Yes, but which ones became final? and what were they?

(more specifically, how much do dyson spheres produce compared to cost?)
 
The downside to this of course it that once again core system is becoming a balance feature, which means that any claim along the lines of "oh well if you like micromanaging your empire you can just mod it to be 100 base or something ridiculous" is made even less valid, since removing one balance-relevant feature without replacing it (obviously) throws of balance, as well as making several bonuses worthless, making modding it out a far more complicated task than implied.

This of course means that addressing the concerns of those who don't like the core/sector system as is will become more important (though if the bonuses to core systems are sufficiently cheap it may be that these concerns are already addressed, though it does mean that if you care about having control over your planets at all you are, as mackau has said, somewhat railroaded. Either way, we'll see how 1.5 and 1.6 work regarding this - hopefully the increased customisability of governments will help).

But if it doesn't (or even if it does), an expansion with one focus on sectors and vassals would be pretty cool somewhere down the line IMO. (Maybe some kind of centralization mechanic, with low centralization giving sectors more autonomy and very low making them nearly vassals, with their own ethics and laws and with high centralization allowing things like building in sectors but having higher bureaucratic costs?).

If the techs to increase the limit are plentiful and show up early enough, then I think this will not really be the world-shattering crisis that it looks like it will be.
 
Gotta say, I haven't been this excited about Stellaris since before launch, and now my excitement is based on the concrete changes you've laid out in this update, and not just in hype.

It looks like you guys at PDX have really listened to the community's suggestions and complaints, and more than that, you've actually examined & re-worked some of the core mechanics of Stellaris in an effort to improve them.

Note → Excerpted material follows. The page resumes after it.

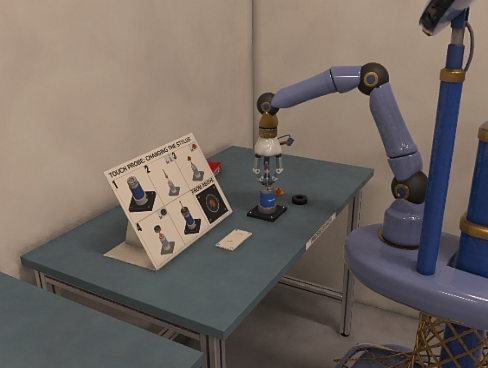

That is incredible. PDX is the only game designer I know of that will re-work and redesign core mechanics in a huge way to improve the game long after release.

Some of the little changes in those notes are going to make such a huge impact on the game. So thank you guys for all of your hard work. I've been really bummed out by the state of game-play in Stellaris for a long time, and this expansion and update looks like it's going to be a huge breath of fresh air for the game. I can't wait to try out this expansion.

Thanks for making space great again ... again.
 
Why? Afaik the AI can't use it properly anyway.
Of course they can, even if in bugged vanilla 1.4. In mod that fixes bugs away, they are even more capable to do the chain.